The 12th Doctor began as a little rougher around the edges than his immediate predecessors. Matt Smith was just over the top cuddly and lovable. Capaldi was crankier, didn’t suffer fools gladly, and seemed to have an arrogant disdain for humans. As I watched his first season unfold I started to see this not so much as a disdain for people than a way of emotionally distancing himself from them. I believe all of the Doctor’s regenerations, the new person they become, have roots in who they were before. If this is true then his need for emotional distance was something of a learned response from his last years as the 11th Doctor.

This became clear to me this season in his interactions with Ashildr, played by Maisie Williams, a character he made immortal. She refers to him as the ‟man who runs away.” As an immortal he spends time with humans, but leaves when things get too tough for him. Ashildr had lived for 800 years and simply couldn’t remember everyone she had known, even those who had been close to her. She was wounded by the passage of time and the things she had lost to it. To survive she had stopped allowing herself to get attached to people who were just going to die and leave her.

It was her mention of 800 years that did it for me. The 11th Doctor, in his last season, spent more than 800 years living on the planet Trenzalore while it was in a constant state of siege and warfare. In this case he wasn’t the ‟man who runs away,” but the man who stayed. In that time he watched generations of people live their entire lives and die while he continued on.

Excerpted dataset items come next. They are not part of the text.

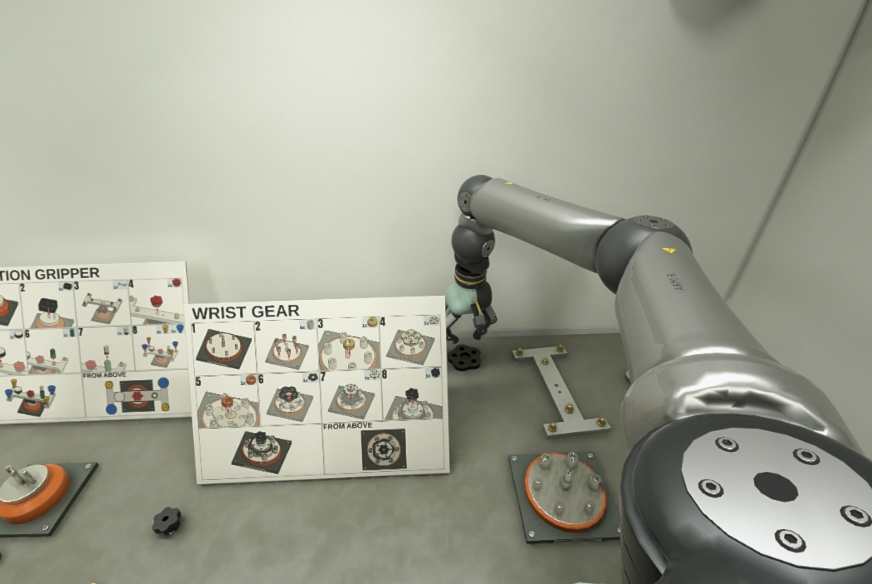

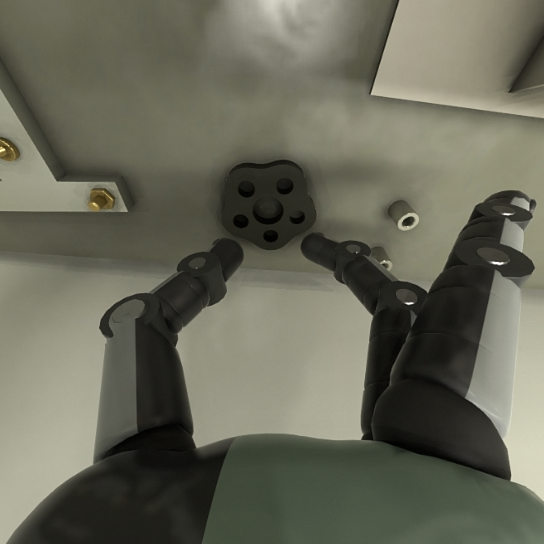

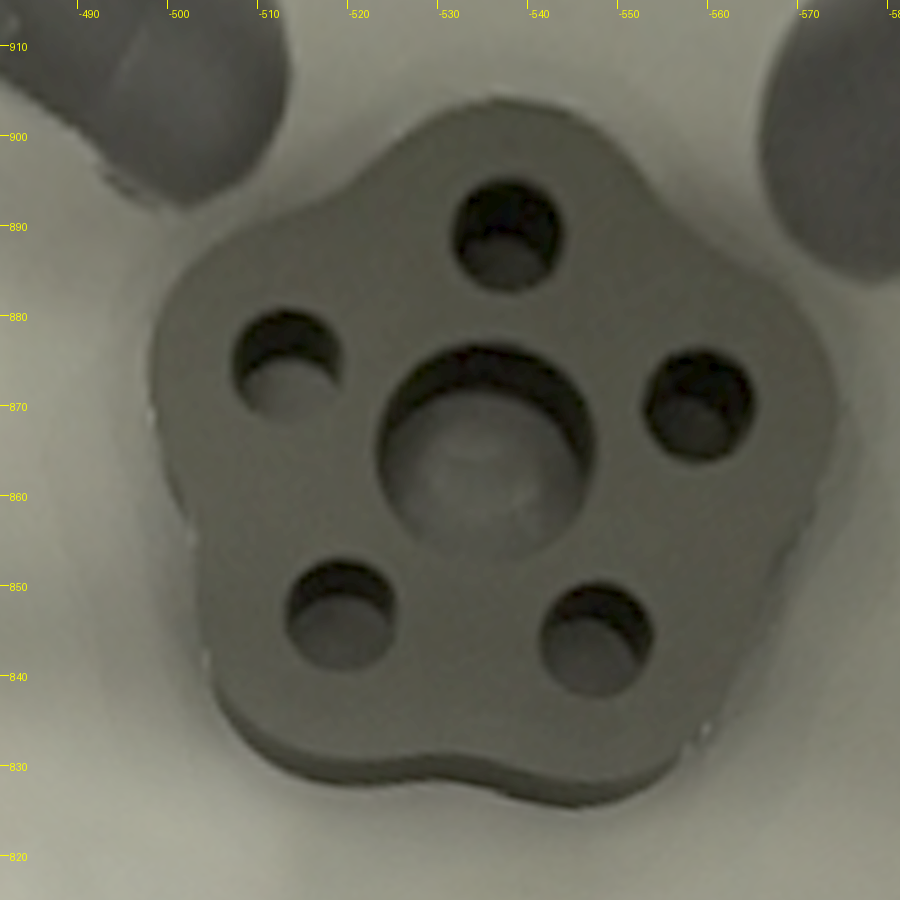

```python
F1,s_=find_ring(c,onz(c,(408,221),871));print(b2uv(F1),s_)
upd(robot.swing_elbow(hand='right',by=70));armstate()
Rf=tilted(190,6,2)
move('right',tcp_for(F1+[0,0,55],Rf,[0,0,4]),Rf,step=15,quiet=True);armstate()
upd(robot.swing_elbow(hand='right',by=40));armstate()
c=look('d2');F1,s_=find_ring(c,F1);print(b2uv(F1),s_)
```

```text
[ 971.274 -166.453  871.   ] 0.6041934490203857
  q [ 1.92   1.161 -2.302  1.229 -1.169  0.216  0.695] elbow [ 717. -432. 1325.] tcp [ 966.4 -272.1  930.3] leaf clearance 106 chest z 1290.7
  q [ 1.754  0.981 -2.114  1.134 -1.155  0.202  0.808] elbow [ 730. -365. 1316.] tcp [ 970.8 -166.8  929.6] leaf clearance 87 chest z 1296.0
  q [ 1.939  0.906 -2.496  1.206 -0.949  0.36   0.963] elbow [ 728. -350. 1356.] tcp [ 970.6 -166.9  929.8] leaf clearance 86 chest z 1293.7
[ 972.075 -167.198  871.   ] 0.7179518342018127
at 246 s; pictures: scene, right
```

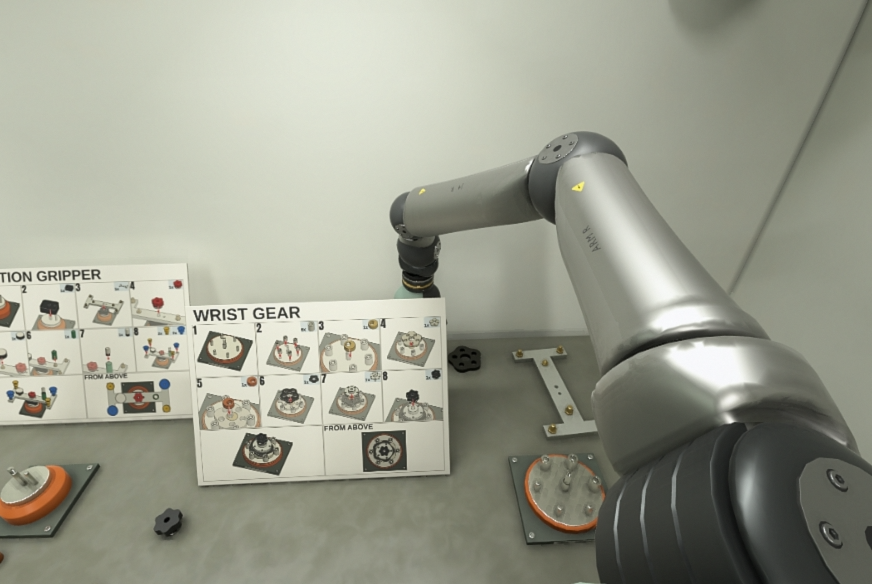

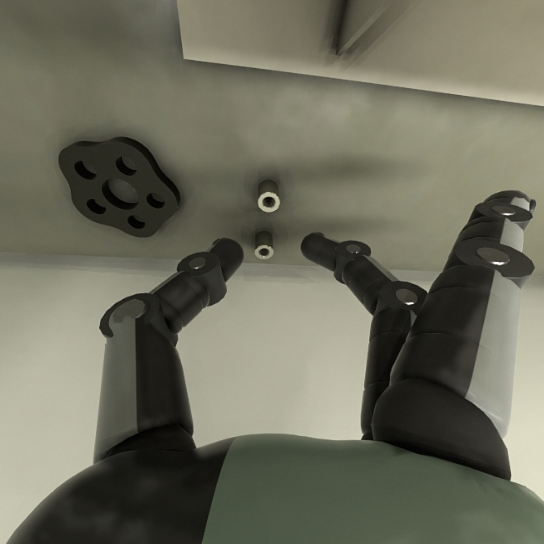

By the time he regenerated into the 12th Doctor he had become used to losing people and out of the habit of caring for the mayflies, as he called them in conversation with Ashildr.

The ability to care is something he had to relearn. The ability to care, even when you know something may be short-lived, even when you know you may lose it, is the essence of being human. I think that is the central theme for Capaldi’s Doctor.

As a quick aside, I think his growth as a character can be seen through his clothes. When he first appeared he wore a frock coat and a severe white shirt buttoned up to his throat. Very formal. He still wears the frock coat, though it looks a little frayed and worse for wear this season, but he is wearing beat up t-shirts and a hoodie under it. His appearance has become less formal to mirror his attitude. I confess that I like this look a lot, partially because I’ve been wearing a frock coat/hoodie combo in fall and spring for years now. I feel like I’m participating in stealth cosplay every time I leave the house, much more so than when I wore the trench coat, hat, and scarf many years ago.

Part Four: It’s astounding, Time is fleeting

So I’m losing Time: my home town and the moments of my life. There are people and relationships I have lost. I relate to the current Doctor because of this. Some days I feel old and look at the enthusiasm of youth with the painful wisdom of knowing they don’t know what awaits them. The painful wisdom of knowing neither do I. It is more difficult to pursue and create meaningful relationships because I know many of them will not last. People go away, not because of failed friendships or relationships but because of Time. Many of the dearest are still out there. We have the metaphorical Tardis of shared space on social media (much bigger on the inside), and the occasional reunion where we reminisce about old adventures but rarely actually share a new one. There will be new companions I love, but the old ones are always just the ghost of a memory away.

But Time isn’t a ghost town. It’s filled with people, just waiting to come into your life and change it. People who are waiting for you to appear like magic and bring them new adventures.

That’s the point of living with a child-like wonder. You never know what people will prove to be the best companions. Live in the moment, enjoy them now, dance with them in the playground of your life. Create the best future you can because the future is just nostalgia that hasn’t happened yet.